Google Keep, Google Reader and Trusting the Cloud

 

Today Google released a new note-taking and to-do application called Keep.  New Google tools are always interesting, but this one should particularly interest me as I’ve used OneNote, and to a lesser extent Evernote, for years now.  I’ve got a huge amount of notes and diagrams stashed away, and having it all in one place in a single app that lets me organise and search it is genuinely useful.

So why has Keep left me in two minds?  On the face of it Keep looks like a great little app, the video above shows roughly what it looks like and does – nice eh?  I use Google Apps for my mail and other stuff so it should be perfect…

And yet Google’s recent retirement of it’s Reader application has left me with questions.  Every year Google has a spring clean, announcing the closure of a few tools or apps with a few months notice.  The first big one was Google Wave, and last week they announced Reader was on its way out, but they are just two of many.  Each will have had enthusiastic users left out in the cold, Reader more than most I imagine.

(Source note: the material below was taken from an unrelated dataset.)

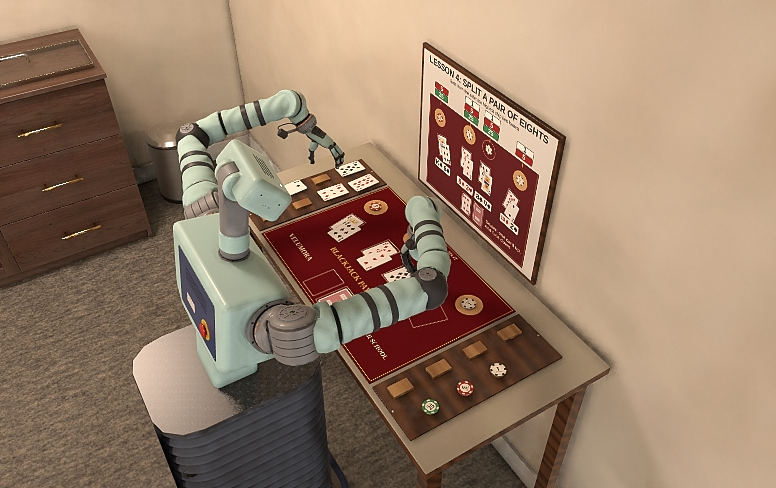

The ease with which Google has turned off Reader does beg the question of whether investing time and information into Keep is going to be worth it.  Sure its free, but there are other free note-taking apps out there.  Evernote is the obvious one, they’re successful enough to rely on and its their core business – they’re probably not going to turn it off.

Maybe I’m stuck in the past, thinking back to the days when you had applications on dvd’s that will always work… but I also see the huge value of the dynamic development the cloud apps bring.  IMHO if the likes of Google are going to keep the trust they’ve earned from their customers they’ll need to start being more open about product lifecycles and support policies.